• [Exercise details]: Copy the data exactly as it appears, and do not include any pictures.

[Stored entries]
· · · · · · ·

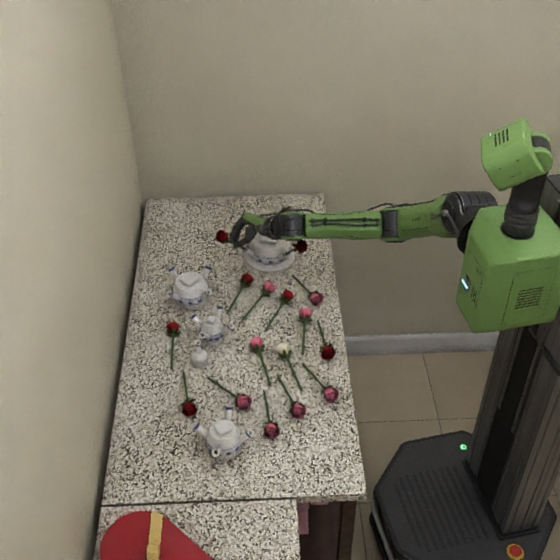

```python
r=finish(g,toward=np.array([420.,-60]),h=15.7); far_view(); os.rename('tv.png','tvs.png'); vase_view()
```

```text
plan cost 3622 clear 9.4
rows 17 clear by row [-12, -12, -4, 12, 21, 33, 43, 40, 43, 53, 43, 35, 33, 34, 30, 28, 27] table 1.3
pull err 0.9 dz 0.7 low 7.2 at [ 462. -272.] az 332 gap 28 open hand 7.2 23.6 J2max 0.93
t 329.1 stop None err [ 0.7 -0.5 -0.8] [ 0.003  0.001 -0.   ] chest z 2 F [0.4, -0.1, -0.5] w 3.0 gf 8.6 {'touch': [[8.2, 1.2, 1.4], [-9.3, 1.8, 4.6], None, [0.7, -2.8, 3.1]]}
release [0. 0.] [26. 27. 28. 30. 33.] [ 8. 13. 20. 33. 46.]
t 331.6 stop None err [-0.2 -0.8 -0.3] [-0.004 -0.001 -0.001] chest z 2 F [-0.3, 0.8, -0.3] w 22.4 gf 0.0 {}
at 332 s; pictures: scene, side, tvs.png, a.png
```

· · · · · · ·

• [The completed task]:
```python
r=finish(g,toward=np.array([420.,-60]),h=15.7); far_view(); os.rename('tv.png','tvs.png'); vase_view()
```

```text
plan cost 3622 clear 9.4
rows 17 clear by row [-12, -12, -4, 12, 21, 33, 43, 40, 43, 53, 43, 35, 33, 34, 30, 28, 27] table 1.3
pull err 0.9 dz 0.7 low 7.2 at [ 462. -272.] az 332 gap 28 open hand 7.2 23.6 J2max 0.93
t 329.1 stop None err [ 0.7 -0.5 -0.8] [ 0.003  0.001 -0.   ] chest z 2 F [0.4, -0.1, -0.5] w 3.0 gf 8.6 {'touch': [[8.2, 1.2, 1.4], [-9.3, 1.8, 4.6], None, [0.7, -2.8, 3.1]]}
release [0. 0.] [26. 27. 28. 30. 33.] [ 8. 13. 20. 33. 46.]
t 331.6 stop None err [-0.2 -0.8 -0.3] [-0.004 -0.001 -0.001] chest z 2 F [-0.3, 0.8, -0.3] w 22.4 gf 0.0 {}
at 332 s; pictures: scene, side, tvs.png, a.png
```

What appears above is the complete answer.